La lectura de los verdaderos libros puede ofrecernos muchas cosas. No solo la oportunidad de explorar la mente de otros hombres –como decía Lamb– o remodelar nuestro pensamiento y reeducar nuestras emociones, proporcionándonos «placeres sostenidos», «simple entretenimiento», «alegría trágica y serena» y «sabiduría», como señalaba Barzun. También puede brindarnos la ocasión de entrenar nuestra capacidad de concentración, de seguimiento de razonamientos más o menos complejos, de reflexión, análisis y crítica. De igual forma, puede recordarnos lo que es una historia, la coherencia de un relato, con su planteamiento, nudo y desenlace. Pero, sobre todo, los libros pueden regalarnos tiempo, el que se emplea en leerlos, el justo y necesario para poder realizar todas estas funciones de la inteligencia a las que me he referido, para asimilar lo transmitido, rescatando nuestro pensar de esa situación de «suspensión indefinida», de que hablaba Baudrillard.

Porque, el libro, debido a su naturaleza, proscribe todas esas urgencias, distracciones y fragmentaciones que la maravillosa Internet trae consigo, y puede conducirnos a una vida intelectual rica y profunda, y más humana. Aunque, quizá no haya que llegar a los extremos de Charles Lamb, que en el famoso ensayo mentado por Barzun (Pensamientos sueltos sobre los libros y la lectura, 1822) declaraba sin rubor:

«A riesgo de perder algo de crédito ante su inteligencia, debo confesar que dedico una parte no desdeñable de mi tiempo a los pensamientos de otras personas. Fantaseo sobre mi vida en especulaciones ajenas. Me gusta perderme en las mentes de otros hombres. Cuando no estoy caminando, estoy leyendo; no puedo sentarme y pensar. Los libros piensan por mí».

Así y todo, y aun cuando los libros no han de pensar por nosotros, tampoco podemos permitirnos el lujo de no pensar en absoluto. Porque aquello que leemos o no leemos nos define, a pesar de que finjamos ignorarlo. No solo somos lo que leemos, también somos cómo leemos. Y este estilo de lectura promovido por la Red, que busca la eficiencia y la inmediatez y proscribe la reflexión y la profundidad de pensamiento, nos debilita como personas. Por esta razón, los libros impresos y la lectura tradicional, profunda y concentrada que traen consigo, son hoy más necesarios que nunca. No, no podemos prescindir de los libros. Son «medicina para el alma», como rezaba el frontispicio de la biblioteca de Tebas.

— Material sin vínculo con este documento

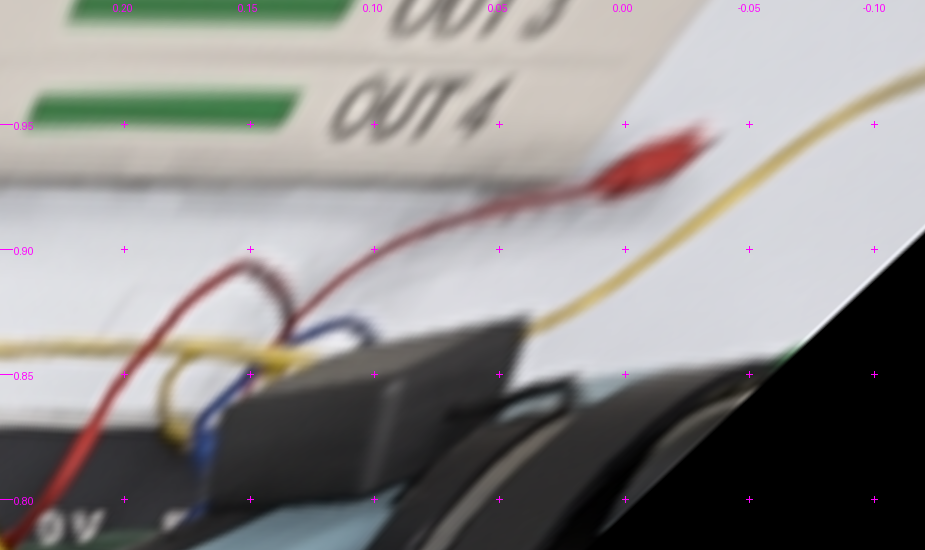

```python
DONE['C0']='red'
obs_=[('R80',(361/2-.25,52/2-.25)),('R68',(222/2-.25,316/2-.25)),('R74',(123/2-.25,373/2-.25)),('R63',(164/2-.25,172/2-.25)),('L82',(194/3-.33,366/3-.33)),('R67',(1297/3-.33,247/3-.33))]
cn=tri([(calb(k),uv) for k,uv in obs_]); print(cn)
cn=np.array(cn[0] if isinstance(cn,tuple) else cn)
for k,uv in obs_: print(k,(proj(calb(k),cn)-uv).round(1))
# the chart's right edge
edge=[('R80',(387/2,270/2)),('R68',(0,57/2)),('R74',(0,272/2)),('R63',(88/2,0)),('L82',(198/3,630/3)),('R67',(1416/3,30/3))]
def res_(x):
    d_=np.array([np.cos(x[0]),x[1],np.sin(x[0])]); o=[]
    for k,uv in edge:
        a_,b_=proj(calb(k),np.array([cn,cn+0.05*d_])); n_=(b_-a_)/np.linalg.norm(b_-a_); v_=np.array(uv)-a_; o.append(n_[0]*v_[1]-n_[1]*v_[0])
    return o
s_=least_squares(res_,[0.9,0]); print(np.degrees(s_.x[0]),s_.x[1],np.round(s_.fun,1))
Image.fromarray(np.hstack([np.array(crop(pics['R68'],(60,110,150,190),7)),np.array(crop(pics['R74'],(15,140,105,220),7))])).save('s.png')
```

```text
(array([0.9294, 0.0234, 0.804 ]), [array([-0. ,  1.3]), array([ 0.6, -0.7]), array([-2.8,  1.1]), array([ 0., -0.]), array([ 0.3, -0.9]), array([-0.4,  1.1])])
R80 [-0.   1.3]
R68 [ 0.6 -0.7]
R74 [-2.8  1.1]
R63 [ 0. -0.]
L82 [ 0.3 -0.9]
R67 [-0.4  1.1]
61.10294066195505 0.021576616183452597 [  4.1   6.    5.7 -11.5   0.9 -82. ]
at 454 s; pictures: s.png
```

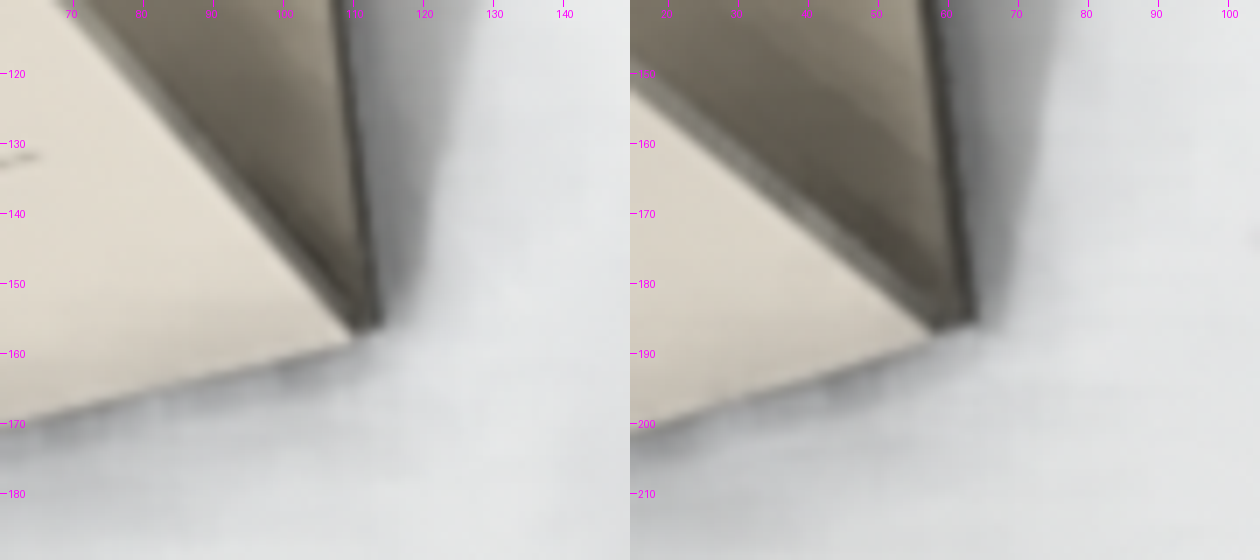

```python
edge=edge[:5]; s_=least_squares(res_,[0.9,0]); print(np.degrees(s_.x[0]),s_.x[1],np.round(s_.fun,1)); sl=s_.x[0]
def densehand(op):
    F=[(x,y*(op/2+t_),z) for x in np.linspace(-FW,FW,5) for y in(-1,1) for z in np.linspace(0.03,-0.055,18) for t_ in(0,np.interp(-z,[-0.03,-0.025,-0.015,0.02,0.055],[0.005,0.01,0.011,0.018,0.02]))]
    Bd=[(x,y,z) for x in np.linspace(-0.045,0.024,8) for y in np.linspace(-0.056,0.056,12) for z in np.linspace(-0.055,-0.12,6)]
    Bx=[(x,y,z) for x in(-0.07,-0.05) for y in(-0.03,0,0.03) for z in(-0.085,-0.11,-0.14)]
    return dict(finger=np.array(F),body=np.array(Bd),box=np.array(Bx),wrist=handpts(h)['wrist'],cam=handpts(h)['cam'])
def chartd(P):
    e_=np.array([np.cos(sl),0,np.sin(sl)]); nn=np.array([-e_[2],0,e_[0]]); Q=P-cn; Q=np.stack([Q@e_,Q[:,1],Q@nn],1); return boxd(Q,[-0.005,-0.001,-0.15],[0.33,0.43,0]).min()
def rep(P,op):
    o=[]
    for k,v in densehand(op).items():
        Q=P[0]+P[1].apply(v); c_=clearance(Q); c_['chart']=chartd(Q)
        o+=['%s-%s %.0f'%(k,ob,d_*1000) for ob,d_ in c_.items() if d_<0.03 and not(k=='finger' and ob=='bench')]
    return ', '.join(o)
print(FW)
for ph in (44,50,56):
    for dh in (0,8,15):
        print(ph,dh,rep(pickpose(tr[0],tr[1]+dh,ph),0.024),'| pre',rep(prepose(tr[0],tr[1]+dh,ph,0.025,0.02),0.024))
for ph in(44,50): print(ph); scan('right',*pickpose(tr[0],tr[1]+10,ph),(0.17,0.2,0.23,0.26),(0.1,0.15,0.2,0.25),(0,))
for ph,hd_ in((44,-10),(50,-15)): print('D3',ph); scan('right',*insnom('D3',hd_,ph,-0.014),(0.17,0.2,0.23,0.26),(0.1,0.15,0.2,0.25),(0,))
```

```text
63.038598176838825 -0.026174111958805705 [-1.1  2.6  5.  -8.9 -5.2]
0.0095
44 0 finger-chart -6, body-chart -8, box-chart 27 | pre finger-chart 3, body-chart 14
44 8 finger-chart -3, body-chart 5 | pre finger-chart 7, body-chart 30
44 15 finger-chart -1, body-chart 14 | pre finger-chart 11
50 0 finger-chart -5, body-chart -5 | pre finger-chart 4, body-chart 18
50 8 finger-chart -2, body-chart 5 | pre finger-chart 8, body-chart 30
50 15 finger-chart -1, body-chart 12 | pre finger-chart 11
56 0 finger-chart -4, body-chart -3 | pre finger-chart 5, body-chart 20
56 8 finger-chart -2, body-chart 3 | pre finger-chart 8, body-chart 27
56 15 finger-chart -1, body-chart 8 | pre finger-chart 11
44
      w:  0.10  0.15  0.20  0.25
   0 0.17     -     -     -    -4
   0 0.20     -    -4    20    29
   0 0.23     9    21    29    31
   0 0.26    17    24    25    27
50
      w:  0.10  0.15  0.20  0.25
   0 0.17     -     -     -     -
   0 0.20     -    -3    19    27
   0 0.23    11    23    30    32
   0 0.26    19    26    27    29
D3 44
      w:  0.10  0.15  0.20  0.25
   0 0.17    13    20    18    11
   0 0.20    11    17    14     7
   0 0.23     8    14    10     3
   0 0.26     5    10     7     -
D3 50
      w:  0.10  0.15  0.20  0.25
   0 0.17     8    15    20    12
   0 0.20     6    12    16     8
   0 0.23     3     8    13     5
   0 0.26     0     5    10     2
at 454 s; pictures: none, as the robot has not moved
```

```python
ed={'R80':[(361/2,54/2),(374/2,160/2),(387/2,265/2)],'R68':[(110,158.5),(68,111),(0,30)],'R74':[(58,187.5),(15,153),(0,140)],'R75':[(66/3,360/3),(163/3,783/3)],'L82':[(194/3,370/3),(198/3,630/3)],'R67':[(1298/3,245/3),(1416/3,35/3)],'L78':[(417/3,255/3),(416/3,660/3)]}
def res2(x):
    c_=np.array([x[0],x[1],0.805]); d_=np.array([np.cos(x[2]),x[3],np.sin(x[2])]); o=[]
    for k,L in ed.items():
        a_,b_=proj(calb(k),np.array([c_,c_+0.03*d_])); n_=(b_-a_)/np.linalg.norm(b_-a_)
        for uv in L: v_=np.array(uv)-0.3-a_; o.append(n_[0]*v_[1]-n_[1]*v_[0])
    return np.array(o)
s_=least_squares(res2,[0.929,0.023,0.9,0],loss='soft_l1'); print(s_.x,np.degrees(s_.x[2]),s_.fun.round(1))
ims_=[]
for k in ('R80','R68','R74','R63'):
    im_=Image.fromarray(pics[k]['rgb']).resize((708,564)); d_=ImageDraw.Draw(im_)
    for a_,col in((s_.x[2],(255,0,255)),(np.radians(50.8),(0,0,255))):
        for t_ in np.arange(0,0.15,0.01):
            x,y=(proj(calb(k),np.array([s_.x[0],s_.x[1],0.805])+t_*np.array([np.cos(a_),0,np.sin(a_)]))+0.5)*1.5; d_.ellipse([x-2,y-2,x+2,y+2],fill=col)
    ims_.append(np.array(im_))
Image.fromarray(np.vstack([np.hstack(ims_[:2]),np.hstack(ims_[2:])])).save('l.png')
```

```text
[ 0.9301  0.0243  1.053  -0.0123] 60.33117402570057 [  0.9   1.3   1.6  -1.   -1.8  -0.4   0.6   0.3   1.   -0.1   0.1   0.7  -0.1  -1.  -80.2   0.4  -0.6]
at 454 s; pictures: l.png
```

Pero, no nos engañemos. Esta no es una tarea fácil. Cualquier rescate es un lance duro, arriesgado y difícil, en el que hay que poner empeño, voluntad y esperanza, y con la lectura de libros lo que procede es un rescate en toda regla. Alguien la ha secuestrado y hay que salvarla. ¿El culpable?, ya lo hemos señalado en los anteriores párrafos: somos nosotros mismos, y por ello es en nosotros mismos en donde habremos de buscar la solución, a pesar de tener a todas las fuerzas imperantes de la cultura en nuestra contra.

20 comentarios

  
África Marteache
Antes existía el Reader´s Diget, que era un compendio de extractos de diversas cosas, se ve que los americanos se adelantaron a la era informática suministrando síntesis de casi todo antes de que apareciera Internet. Nosotros hacíamos ejercicios en ambos sentidos: sintetizábamos al estilo Reader una novela o desarrollábamos un tema con un número de folios ya establecidos. A mi siempre me pareció que el primer ejercicio era más sencillo que el segundo, es decir que escribir "Los hermanos Karamazov" es más meritorio que escribir una receta de cocina o definir "El Quijote" en dos frases.
Los que son verdaderamente buenos sintetizando son los vascos, porque son lacónicos por naturaleza, y entonces está aquél que no fue a Misa, pero en previsión de que su mujer, que estaba al loro por las prolongadas estancias del marido en la taberna, le preguntara algo, pidió a un amigo que le contara el sermón.
-¿De qué ha tratado el sermón?
- Del pecado.
-¿Y qué ha dicho?
- No es partidario.
Mucho mejor que el Twitter.
16/06/21 11:38 PM
  
Haddock.
Por poder, poder, sí; en términos de supervivencia. Así como podemos prescindir de una pierna y seguir vivos, pero desmereceríamos un poco a la hora de bailar un vals en Viena. También se pierden muchas maravillas los sordos, los ciegos...etc.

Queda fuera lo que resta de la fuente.